I’m so beat, my hands and fingers shake. After washing dishes and seasoning rice all day, not to mention mopping the floors, cleaning out the refrigerator and reordering the pantry into The Chef’s idea of “organized” (a system that made absolutely no sense to me so it won’t come as a surprise that he yelled at me the entire time I was in there moving goods around for him), I have little to no energy left. Nothing left in me to practice chopping or perfecting the tempura batter recipe I got from the rice cooker.

I sit on a stool, my fingers clutching a trembling pen as I scribble notes on the back of an invoice.

“When it comes to the pickles, the chef is sloppy, which is why most of them come back to the kitchen uneaten. And you know Japanese people…”

“We love pickles. I know.” I make notes of this, “Pickles are key,” yawning and checking the time. Two in the morning again. I haven’t practiced cutting vegetables in days. Instead we’ve spent every night going over everything the chef makes and sells.

“If he would only pick cucumbers the same size and use the same amount of salt each time, they would come out perfect. Once he tried to brine with miso too and he hated them but the customers loved them. They didn’t last more than a week in the kitchen even though the customers still ask for them to this day.”

“Miso pickles. Got it.” I shove the paper into my back pocket and stretch. “Well, I need to sort the trash and head home. I’m beat.”

I hop in place a few times to wake myself up and get the blood flowing to my legs again. The rice cooker hums as I straighten up the kitchen. I wring out all the sponges and stack them up neatly next to the sink. Tossing the rags in the bucket for washing, I tidy up the knives, checking each one to make sure it’s spotless before putting it away.

“You shouldn’t put so much effort into making sure the kitchen is clean every night.
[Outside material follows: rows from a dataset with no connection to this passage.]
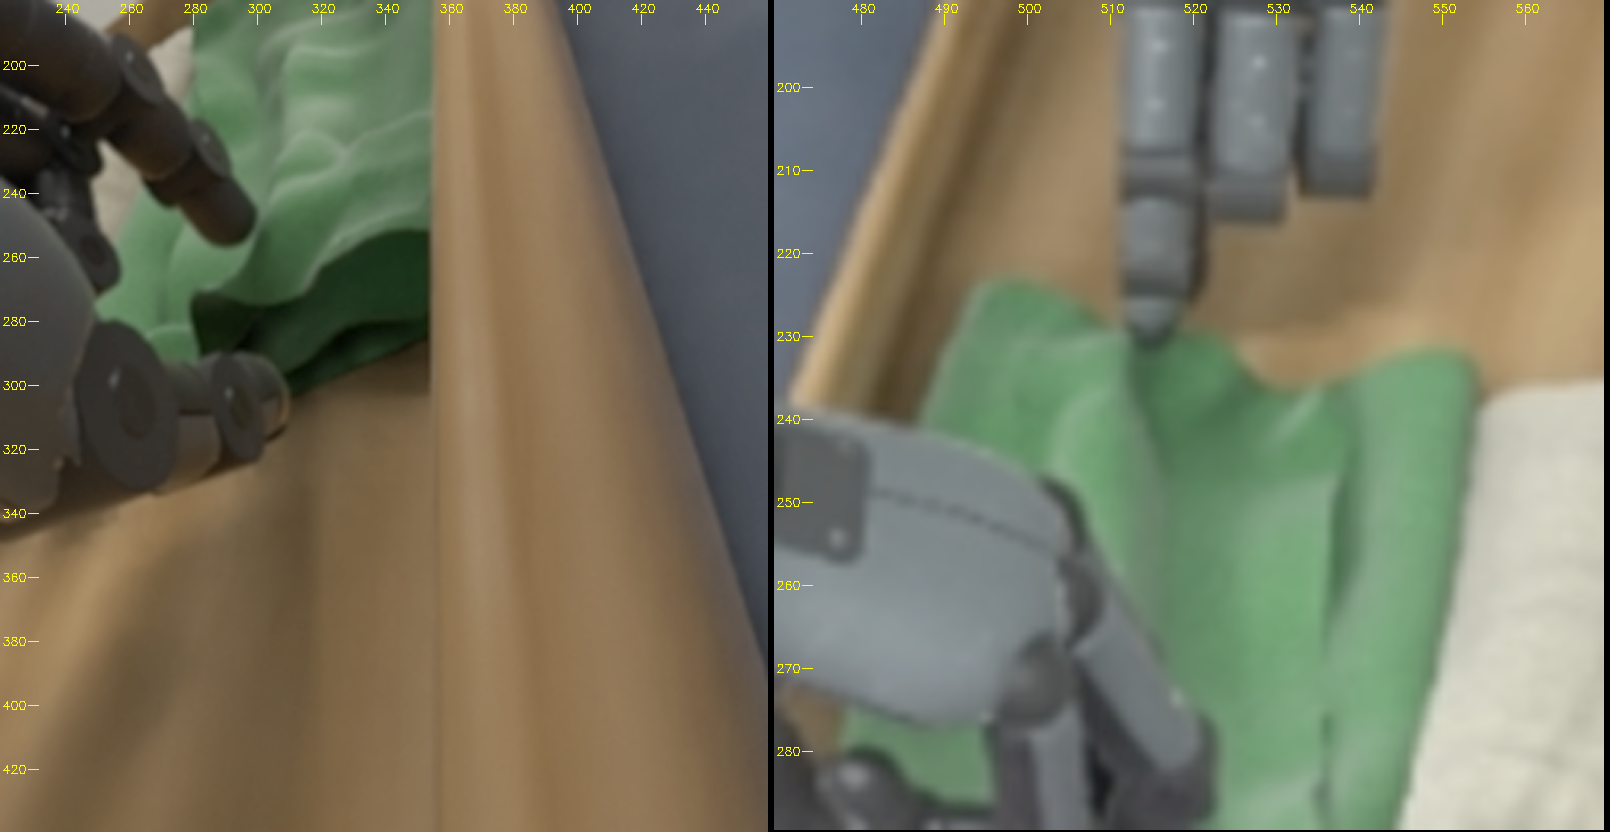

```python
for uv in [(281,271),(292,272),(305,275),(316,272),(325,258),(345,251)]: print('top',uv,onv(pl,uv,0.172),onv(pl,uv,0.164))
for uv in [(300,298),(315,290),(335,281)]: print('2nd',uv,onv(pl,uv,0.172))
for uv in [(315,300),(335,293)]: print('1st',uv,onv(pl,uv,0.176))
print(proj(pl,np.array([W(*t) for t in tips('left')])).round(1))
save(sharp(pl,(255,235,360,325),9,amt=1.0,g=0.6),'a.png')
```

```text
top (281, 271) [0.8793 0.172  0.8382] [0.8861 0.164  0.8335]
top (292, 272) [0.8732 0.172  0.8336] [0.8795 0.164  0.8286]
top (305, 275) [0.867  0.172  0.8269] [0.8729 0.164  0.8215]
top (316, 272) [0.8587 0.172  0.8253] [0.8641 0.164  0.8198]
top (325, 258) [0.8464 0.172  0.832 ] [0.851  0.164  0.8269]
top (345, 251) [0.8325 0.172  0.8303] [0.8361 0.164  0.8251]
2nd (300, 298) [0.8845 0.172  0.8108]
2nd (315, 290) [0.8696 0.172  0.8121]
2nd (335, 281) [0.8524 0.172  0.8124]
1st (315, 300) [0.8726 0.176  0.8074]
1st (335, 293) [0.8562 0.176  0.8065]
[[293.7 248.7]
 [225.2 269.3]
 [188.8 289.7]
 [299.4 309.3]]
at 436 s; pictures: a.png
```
It’s not like it’ll keep The Chef from firing you.”

I sigh, my shoulders falling in a lump. “I know, but this is literally the only job in town, and I have to keep it.”

I stew for a moment, wishing I had paid more attention in school, wishing I had more ambition, more drive to be better like my older brother. He went to college and earned a degree, while I did odd jobs and skimmed off my parents until they kicked me out and moved to the countryside.

“But what about all the tips I’m giving you? You could open your own restaurant! Serve tempura, rice, and pickles and be set for the future. Because your tempura would be the best tempura in the neighborhood. Better than The Chef’s.”

I turn around, my eyebrows way up in my hair, before I double over laughing. “You must be joking.” I slap my leg, and my hand catches on the rip in the knee. Oh no, this is my best pair of jeans! One of the only pair that fit me well enough. The Chef always wears navy blue trousers, a white shirt, and clogs to work everyday. He has five different dark grey double-breasted jackets he keeps exceptionally clean because his appearance is ridiculously important to him. This is also why I never leave the back kitchen. Since The Chef pays so little, I can’t even afford real chef’s attire like him.

I slow my laughing and wipe my eyes with the back of my hand. “Really, rice cooker. I appreciate all the help, but I am the very last person on Earth that could compete with The Chef. I live paycheck to paycheck. I wear hand-me-downs from my older brother, and I almost never go out with friends because I have no money to. How could someone like me even compete with someone like him?”

I pause to inspect the rice cooker, which only a few months ago was just a mold of plastic and metal, boiling rice and beeping on occasion. Now it’s pretty much the only thing I talk to. The darn thing understands me better than my own brother. How is that even possible?

I consider for a moment that maybe I do need therapy.

With one hand in the air and the other grabbing the trash bag, I wave goodnight and click the lights off.

Author's Note

Ryu's at this breaking point where the rice cooker is basically his only lifeline, and that vulnerability is what makes his dismissal of its restaurant idea so painfully real. He's not being modest or self-deprecating in some charming way - he's genuinely trapped by circumstance, and that exhaustion running through the chapter is doing the heavy lifting. The rice cooker keeps pushing despite Ryu's resistance, refusing to let him settle into despair. Their dynamic isn't about a magical fix, it's about one of them refusing to accept the other's ceiling.

You have been reading Rice Cooker Revenge (The Kami no Sekai Series, #1)...

A sentient rice cooker. A dishwasher with a dream. A chef who should’ve been nicer to both of them. Rice Cooker Revenge is the chaotic, heartwarming short story you didn’t know you needed.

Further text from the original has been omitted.